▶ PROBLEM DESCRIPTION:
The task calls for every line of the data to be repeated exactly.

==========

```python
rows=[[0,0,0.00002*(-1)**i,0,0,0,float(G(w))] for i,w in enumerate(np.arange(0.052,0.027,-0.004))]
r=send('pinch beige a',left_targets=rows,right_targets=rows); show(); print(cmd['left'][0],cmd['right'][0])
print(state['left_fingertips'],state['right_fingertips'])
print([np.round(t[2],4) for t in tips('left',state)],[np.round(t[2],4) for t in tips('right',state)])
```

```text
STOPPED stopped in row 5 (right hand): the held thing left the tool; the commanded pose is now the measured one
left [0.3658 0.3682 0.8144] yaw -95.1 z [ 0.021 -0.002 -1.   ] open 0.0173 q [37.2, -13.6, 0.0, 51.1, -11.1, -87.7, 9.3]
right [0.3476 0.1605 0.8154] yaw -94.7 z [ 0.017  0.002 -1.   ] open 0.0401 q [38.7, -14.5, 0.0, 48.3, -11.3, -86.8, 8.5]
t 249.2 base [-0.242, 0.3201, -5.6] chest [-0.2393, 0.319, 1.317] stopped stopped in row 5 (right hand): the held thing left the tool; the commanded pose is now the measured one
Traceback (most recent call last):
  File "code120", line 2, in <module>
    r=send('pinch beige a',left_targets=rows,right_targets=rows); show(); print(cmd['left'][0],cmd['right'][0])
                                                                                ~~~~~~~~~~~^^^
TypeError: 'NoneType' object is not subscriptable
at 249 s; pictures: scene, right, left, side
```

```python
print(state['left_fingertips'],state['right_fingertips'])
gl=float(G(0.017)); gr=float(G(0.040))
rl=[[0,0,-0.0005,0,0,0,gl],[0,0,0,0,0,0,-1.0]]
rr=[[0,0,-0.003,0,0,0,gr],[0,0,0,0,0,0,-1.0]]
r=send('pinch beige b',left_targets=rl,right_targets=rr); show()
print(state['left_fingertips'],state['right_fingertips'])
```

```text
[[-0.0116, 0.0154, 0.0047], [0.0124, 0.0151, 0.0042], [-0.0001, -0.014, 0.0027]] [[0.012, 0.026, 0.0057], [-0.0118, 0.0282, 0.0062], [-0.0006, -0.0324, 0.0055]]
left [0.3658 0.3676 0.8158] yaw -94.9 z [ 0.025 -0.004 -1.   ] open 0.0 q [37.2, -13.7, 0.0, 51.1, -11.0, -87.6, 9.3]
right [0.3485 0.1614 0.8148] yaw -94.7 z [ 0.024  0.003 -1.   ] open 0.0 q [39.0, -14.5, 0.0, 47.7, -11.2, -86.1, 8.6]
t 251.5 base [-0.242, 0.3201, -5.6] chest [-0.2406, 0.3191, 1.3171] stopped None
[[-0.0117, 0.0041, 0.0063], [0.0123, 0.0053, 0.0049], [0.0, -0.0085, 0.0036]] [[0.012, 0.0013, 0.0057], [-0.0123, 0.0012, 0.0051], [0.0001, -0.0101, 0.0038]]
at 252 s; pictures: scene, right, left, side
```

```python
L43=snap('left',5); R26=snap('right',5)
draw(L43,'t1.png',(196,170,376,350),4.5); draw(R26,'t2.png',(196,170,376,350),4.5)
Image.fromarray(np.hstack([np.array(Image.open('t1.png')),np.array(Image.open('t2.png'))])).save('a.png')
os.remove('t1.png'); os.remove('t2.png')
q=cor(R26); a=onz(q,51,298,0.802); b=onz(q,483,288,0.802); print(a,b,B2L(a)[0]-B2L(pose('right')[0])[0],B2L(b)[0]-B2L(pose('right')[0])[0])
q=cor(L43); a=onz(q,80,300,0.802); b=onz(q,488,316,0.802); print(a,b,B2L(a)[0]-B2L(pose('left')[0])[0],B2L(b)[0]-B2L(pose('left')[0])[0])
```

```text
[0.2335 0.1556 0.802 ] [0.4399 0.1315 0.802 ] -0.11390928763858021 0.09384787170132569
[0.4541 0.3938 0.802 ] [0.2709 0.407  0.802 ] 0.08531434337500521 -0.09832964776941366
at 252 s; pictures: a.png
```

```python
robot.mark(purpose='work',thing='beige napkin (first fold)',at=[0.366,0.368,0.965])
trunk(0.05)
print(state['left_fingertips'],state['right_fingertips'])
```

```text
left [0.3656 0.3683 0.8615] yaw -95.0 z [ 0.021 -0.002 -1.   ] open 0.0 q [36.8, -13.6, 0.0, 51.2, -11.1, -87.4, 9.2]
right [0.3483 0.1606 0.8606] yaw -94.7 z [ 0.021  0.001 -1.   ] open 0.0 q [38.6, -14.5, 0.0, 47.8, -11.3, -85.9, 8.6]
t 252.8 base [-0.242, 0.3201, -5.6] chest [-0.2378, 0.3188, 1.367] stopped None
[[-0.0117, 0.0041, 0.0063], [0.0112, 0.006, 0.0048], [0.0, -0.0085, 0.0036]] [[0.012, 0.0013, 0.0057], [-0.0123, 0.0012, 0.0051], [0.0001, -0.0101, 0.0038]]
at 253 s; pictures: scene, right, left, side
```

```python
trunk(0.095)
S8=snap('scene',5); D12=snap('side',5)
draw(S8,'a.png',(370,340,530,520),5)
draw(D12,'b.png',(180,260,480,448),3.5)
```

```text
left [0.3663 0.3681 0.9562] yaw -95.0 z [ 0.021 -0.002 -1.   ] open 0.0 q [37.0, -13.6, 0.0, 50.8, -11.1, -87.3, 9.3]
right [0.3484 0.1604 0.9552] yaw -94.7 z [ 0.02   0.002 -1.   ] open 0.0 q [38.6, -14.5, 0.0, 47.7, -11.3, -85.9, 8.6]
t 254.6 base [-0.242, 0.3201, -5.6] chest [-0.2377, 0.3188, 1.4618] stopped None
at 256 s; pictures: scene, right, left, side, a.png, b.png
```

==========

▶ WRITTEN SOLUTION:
```python
rows=[[0,0,0.00002*(-1)**i,0,0,0,float(G(w))] for i,w in enumerate(np.arange(0.052,0.027,-0.004))]
r=send('pinch beige a',left_targets=rows,right_targets=rows); show(); print(cmd['left'][0],cmd['right'][0])
print(state['left_fingertips'],state['right_fingertips'])
print([np.round(t[2],4) for t in tips('left',state)],[np.round(t[2],4) for t in tips('right',state)])
```

```text
STOPPED stopped in row 5 (right hand): the held thing left the tool; the commanded pose is now the measured one
left [0.3658 0.3682 0.8144] yaw -95.1 z [ 0.021 -0.002 -1.   ] open 0.0173 q [37.2, -13.6, 0.0, 51.1, -11.1, -87.7, 9.3]
right [0.3476 0.1605 0.8154] yaw -94.7 z [ 0.017  0.002 -1.   ] open 0.0401 q [38.7, -14.5, 0.0, 48.3, -11.3, -86.8, 8.5]
t 249.2 base [-0.242, 0.3201, -5.6] chest [-0.2393, 0.319, 1.317] stopped stopped in row 5 (right hand): the held thing left the tool; the commanded pose is now the measured one
Traceback (most recent call last):
  File "code120", line 2, in <module>
    r=send('pinch beige a',left_targets=rows,right_targets=rows); show(); print(cmd['left'][0],cmd['right'][0])
                                                                                ~~~~~~~~~~~^^^
TypeError: 'NoneType' object is not subscriptable
at 249 s; pictures: scene, right, left, side
```

```python
print(state['left_fingertips'],state['right_fingertips'])
gl=float(G(0.017)); gr=float(G(0.040))
rl=[[0,0,-0.0005,0,0,0,gl],[0,0,0,0,0,0,-1.0]]
rr=[[0,0,-0.003,0,0,0,gr],[0,0,0,0,0,0,-1.0]]
r=send('pinch beige b',left_targets=rl,right_targets=rr); show()
print(state['left_fingertips'],state['right_fingertips'])
```

```text
[[-0.0116, 0.0154, 0.0047], [0.0124, 0.0151, 0.0042], [-0.0001, -0.014, 0.0027]] [[0.012, 0.026, 0.0057], [-0.0118, 0.0282, 0.0062], [-0.0006, -0.0324, 0.0055]]
left [0.3658 0.3676 0.8158] yaw -94.9 z [ 0.025 -0.004 -1.   ] open 0.0 q [37.2, -13.7, 0.0, 51.1, -11.0, -87.6, 9.3]
right [0.3485 0.1614 0.8148] yaw -94.7 z [ 0.024  0.003 -1.   ] open 0.0 q [39.0, -14.5, 0.0, 47.7, -11.2, -86.1, 8.6]
t 251.5 base [-0.242, 0.3201, -5.6] chest [-0.2406, 0.3191, 1.3171] stopped None
[[-0.0117, 0.0041, 0.0063], [0.0123, 0.0053, 0.0049], [0.0, -0.0085, 0.0036]] [[0.012, 0.0013, 0.0057], [-0.0123, 0.0012, 0.0051], [0.0001, -0.0101, 0.0038]]
at 252 s; pictures: scene, right, left, side
```

```python
L43=snap('left',5); R26=snap('right',5)
draw(L43,'t1.png',(196,170,376,350),4.5); draw(R26,'t2.png',(196,170,376,350),4.5)
Image.fromarray(np.hstack([np.array(Image.open('t1.png')),np.array(Image.open('t2.png'))])).save('a.png')
os.remove('t1.png'); os.remove('t2.png')
q=cor(R26); a=onz(q,51,298,0.802); b=onz(q,483,288,0.802); print(a,b,B2L(a)[0]-B2L(pose('right')[0])[0],B2L(b)[0]-B2L(pose('right')[0])[0])
q=cor(L43); a=onz(q,80,300,0.802); b=onz(q,488,316,0.802); print(a,b,B2L(a)[0]-B2L(pose('left')[0])[0],B2L(b)[0]-B2L(pose('left')[0])[0])
```

```text
[0.2335 0.1556 0.802 ] [0.4399 0.1315 0.802 ] -0.11390928763858021 0.09384787170132569
[0.4541 0.3938 0.802 ] [0.2709 0.407  0.802 ] 0.08531434337500521 -0.09832964776941366
at 252 s; pictures: a.png
```

```python
robot.mark(purpose='work',thing='beige napkin (first fold)',at=[0.366,0.368,0.965])
trunk(0.05)
print(state['left_fingertips'],state['right_fingertips'])
```

```text
left [0.3656 0.3683 0.8615] yaw -95.0 z [ 0.021 -0.002 -1.   ] open 0.0 q [36.8, -13.6, 0.0, 51.2, -11.1, -87.4, 9.2]
right [0.3483 0.1606 0.8606] yaw -94.7 z [ 0.021  0.001 -1.   ] open 0.0 q [38.6, -14.5, 0.0, 47.8, -11.3, -85.9, 8.6]
t 252.8 base [-0.242, 0.3201, -5.6] chest [-0.2378, 0.3188, 1.367] stopped None
[[-0.0117, 0.0041, 0.0063], [0.0112, 0.006, 0.0048], [0.0, -0.0085, 0.0036]] [[0.012, 0.0013, 0.0057], [-0.0123, 0.0012, 0.0051], [0.0001, -0.0101, 0.0038]]
at 253 s; pictures: scene, right, left, side
```

```python
trunk(0.095)
S8=snap('scene',5); D12=snap('side',5)
draw(S8,'a.png',(370,340,530,520),5)
draw(D12,'b.png',(180,260,480,448),3.5)
```

```text
left [0.3663 0.3681 0.9562] yaw -95.0 z [ 0.021 -0.002 -1.   ] open 0.0 q [37.0, -13.6, 0.0, 50.8, -11.1, -87.3, 9.3]
right [0.3484 0.1604 0.9552] yaw -94.7 z [ 0.02   0.002 -1.   ] open 0.0 q [38.6, -14.5, 0.0, 47.7, -11.3, -85.9, 8.6]
t 254.6 base [-0.242, 0.3201, -5.6] chest [-0.2377, 0.3188, 1.4618] stopped None
at 256 s; pictures: scene, right, left, side, a.png, b.png
```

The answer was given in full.